Posted on 02/27/2025 3:22:02 PM PST by Mariner

The recent public clash between President Donald Trump and Ukrainian President Volodymyr Zelensky has reignited debates about Zelensky’s role in the outbreak of war with Russia. A classical realist analysis provides the best framework for understanding both the conflict and Zelensky’s role in it.

Simply put, the classical realist framework holds that, in an anarchic international system, where no central authority enforces order, states must rely on their own power for survival. It further holds that an important consequence of this reality is the “security dilemma” — a dynamic that emerges when one state’s attempts to enhance its security are perceived as threats by other states, triggering cycles of mistrust and escalation. These systemic pressures, combined with flawed leadership — marked by ambition, hubris and miscalculation — tell us much about how manageable crises can spiral into devastating wars.

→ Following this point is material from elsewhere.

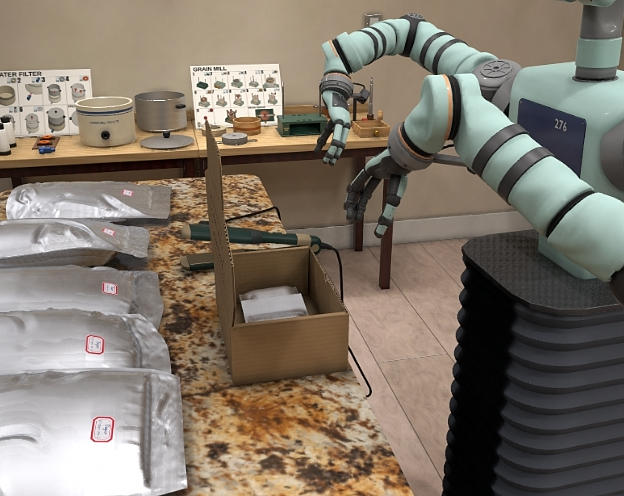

The unfolding tragedy in Ukraine provides a powerful case of this dynamic, revealing both the role played by the insecurities of the various players and the role of human agency, especially that of Zelensky, in triggering the war.

Some in the West have elevated Zelensky to the status of a 21st-century Churchill — a wartime leader standing resolutely against tyranny. But this comparison is misleading. Churchill confronted an existential threat from a power bent on global conquest. Zelensky, by contrast, operated in a context where diplomatic alternatives existed. His refusal to take these off-ramps, both before and after hostilities began, reflected a dangerous mix of incompetence, misunderstanding, overconfidence and nationalist fervor. Realism reminds us that while anarchy and the security dilemma create conditions for conflict, it is human agency that often converts these structural tensions into war.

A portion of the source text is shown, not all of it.